Entonces unos brazos me envolvieron. Cálidos. Familiares. Lavanda y miel.
Mi respiración se detuvo.
—Mamá.
Su abrazo era suave, su voz cargada de amor.
—Felicidades, cariño.
Esa palabra—cariño—me golpeó como un cuchillo en el pecho. Me retiré lo suficiente para ver su rostro, mis dedos temblando mientras acariciaban su mejilla. Real. Viva. Líneas de risa enmarcaban sus ojos, su sonrisa brillante, sus iris salpicados de dorado como la luz del sol a través de las hojas.
Pero—¿cómo? La había visto morir. Vi la espada de Coco quitarla de mi lado.
Sin embargo, aquí estaba. Ilesa. ¡O tal vez ambas estábamos muertas! Esto era el más allá.
Los aplausos a mi alrededor aumentaron, una ola rugiente de aprobación. Me giré, el pulso acelerado, y lo vi—a mi padre. Alto, orgulloso, su cabello con vetas plateadas captando la luz. Me dio un asentimiento, el tipo de gesto que solía hacerme sentir segura.
Ambos. Vivos. Esto no podía ser verdad.
Mis pulmones ardían. ¿Era esto locura? ¿Un truco de mi mente moribunda?
Me miré a mí misma—el vestido brillante, el mismo que había usado esa noche. La noche en que la Reina Luna Cassandra me había nombrado la compañera de Kael.
¿Un recuerdo? ¡Probablemente el más aterrador! Me pellizqué y un jadeo salió al sentir el dolor.
No.
Esto no era solo un recuerdo. Esto era... ¡REAL! De alguna manera, había vuelto en el tiempo.

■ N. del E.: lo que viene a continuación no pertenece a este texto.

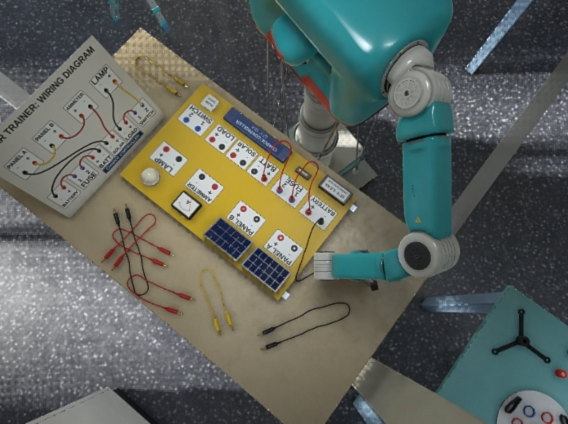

En aquel entonces, había sido ingenua. Había amado a Kael desde que podía recordar—antes de tener mi lobo, antes de saber lo que realmente era el amor. Había creído que ser su compañera era un honor. Que gobernaríamos juntos, que me apreciaría.
Había sido una tonta.
El encanto de Kael había ocultado la verdad—la frialdad en él, la crueldad. Y había caído en su trampa, hasta el momento en que me traicionó.
¿Pero ahora?
La realización me golpeó—esto era real. Una segunda oportunidad.

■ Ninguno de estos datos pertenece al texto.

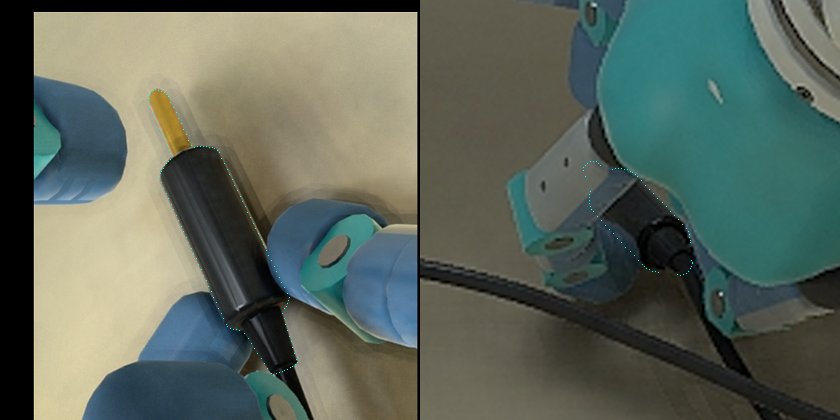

Mis manos se cerraron. No cometería los mismos errores. No confiaría en él. No dejaría que Coco destruyera todo lo que amaba.
—Lilac, querida, por favor, sube.
La voz de la Reina Luna Cassandra cortó el ruido. Estaba en el escenario, tan regia como siempre.
Y a su lado—Kael Reventhorn.
Ojos dorados, perfecto, el futuro Rey Alfa. La multitud lo adoraba. Pero ahora veía la verdad—el vacío detrás de su sonrisa.
La reina extendió su mano.
—Hoy, tomas tu lugar como la futura Luna de los Reventhorn.
Estallaron vítores.
Me encontré con la mirada de Kael. Una vez, esa mirada habría hecho que mi corazón se acelerara. ¿Ahora?
Nada.
Solo hielo. Solo determinación.
—Perdóname, mi reina—la voz de mi madre rompió el silencio, suave y apenada. Me giré para verla inclinándose ligeramente, con las manos entrelazadas frente a ella.
—Parece que está un poco abrumada. Su sonrisa era forzada, sus ojos se movían hacia mí con una mezcla de orgullo y preocupación. Quería decirle la verdad, explicarle que esto no era abrumador sino una profunda y hirviente resistencia burbujeando bajo la superficie. Pero no podía. No aquí. No ahora.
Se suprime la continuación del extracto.